Dans le cas de l’ARHGAP36 félin, les chercheurs ont découvert qu’une délétion (un type particulier de mutation chromosomique, c’est-à-dire la perte d’un segment d’un chromosome) entraîne une régulation anormale de ce gène, poussant les mélanocytes à produire un pigment clair. Cela se traduit, en termes simples, par le pelage des chats mâles. Les chercheurs ont atteint leurs conclusions en analysant les concentrations d’ARN produites par les mélanocytes de chats rouges et non rouges; ils ont observé que ceux des premiers produisaient 13 fois plus d’ARN à partir du gène ARHGAP36, situé sur le chromosome X. C’est cette anomalie qui donne aux chats leur pelage rouge, un mystère élucidé uniquement aujourd’hui. Deux études ont abouti à ce résultat simultanément, l’une conduite aux États-Unis par le généticien Greg Barsh de la prestigieuse Université de Stanford, et l’autre au Japon par le biologiste du développement Hiroyuki Sasaki de l’Université de Kyushu.

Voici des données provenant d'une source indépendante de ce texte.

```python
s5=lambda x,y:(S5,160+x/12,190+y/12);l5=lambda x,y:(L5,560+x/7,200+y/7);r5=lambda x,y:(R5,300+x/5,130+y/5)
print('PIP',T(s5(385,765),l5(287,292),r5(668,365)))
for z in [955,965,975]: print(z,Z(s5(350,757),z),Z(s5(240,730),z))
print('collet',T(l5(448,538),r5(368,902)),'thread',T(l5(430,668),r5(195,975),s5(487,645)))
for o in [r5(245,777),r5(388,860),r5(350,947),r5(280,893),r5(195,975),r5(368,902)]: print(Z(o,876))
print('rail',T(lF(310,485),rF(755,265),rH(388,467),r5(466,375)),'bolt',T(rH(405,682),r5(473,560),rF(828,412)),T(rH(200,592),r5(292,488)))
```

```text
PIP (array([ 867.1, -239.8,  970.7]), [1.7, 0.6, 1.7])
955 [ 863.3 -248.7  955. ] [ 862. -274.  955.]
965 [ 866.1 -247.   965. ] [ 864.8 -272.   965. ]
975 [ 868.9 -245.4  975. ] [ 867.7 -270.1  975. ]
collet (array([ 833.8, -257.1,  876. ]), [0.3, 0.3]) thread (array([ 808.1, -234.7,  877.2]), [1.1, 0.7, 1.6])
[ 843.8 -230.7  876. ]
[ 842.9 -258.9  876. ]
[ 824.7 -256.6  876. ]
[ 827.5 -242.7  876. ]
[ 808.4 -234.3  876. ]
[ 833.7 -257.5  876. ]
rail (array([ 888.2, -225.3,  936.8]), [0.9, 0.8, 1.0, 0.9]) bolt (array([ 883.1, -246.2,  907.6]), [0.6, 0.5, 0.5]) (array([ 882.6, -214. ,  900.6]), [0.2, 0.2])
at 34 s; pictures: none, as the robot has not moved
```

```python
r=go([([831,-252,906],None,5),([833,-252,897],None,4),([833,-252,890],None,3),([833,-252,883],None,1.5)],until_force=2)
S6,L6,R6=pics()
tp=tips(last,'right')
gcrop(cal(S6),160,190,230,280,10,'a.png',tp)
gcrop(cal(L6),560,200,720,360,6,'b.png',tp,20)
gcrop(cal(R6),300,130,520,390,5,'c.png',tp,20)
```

La différence substantielle entre l’anomalie génétique qui détermine le pelage rouge des chats et celle qui a provoqué la terrible maladie de Beatrice Naso réside dans la manière dont l’expression du gène ARHGAP36 est dérégulée. Dans le cas des félins, l’anomalie concerne seulement les mélanocytes, ce qui fait que la manifestation est confinée à la seule couleur du pelage; en ce qui concerne la pathologie humaine, la dérégulation touche plutôt la lignée germinale, ce qui implique toutes les cellules. C’est pourquoi l’ensemble du corps de la fillette est resté pétrifié par le processus d’ossification. Grâce à la compréhension de ces anomalies génétiques et des mécanismes biologiques qu’elles déclenchent, les scientifiques peuvent accumuler des connaissances précieuses qui, un jour, pourraient aider à prévenir certaines maladies rares et congénitales par des formes innovantes de thérapie génique. Toutefois, ces études pourraient également conduire à une compréhension des parcours pathogéniques de pathologies plus courantes.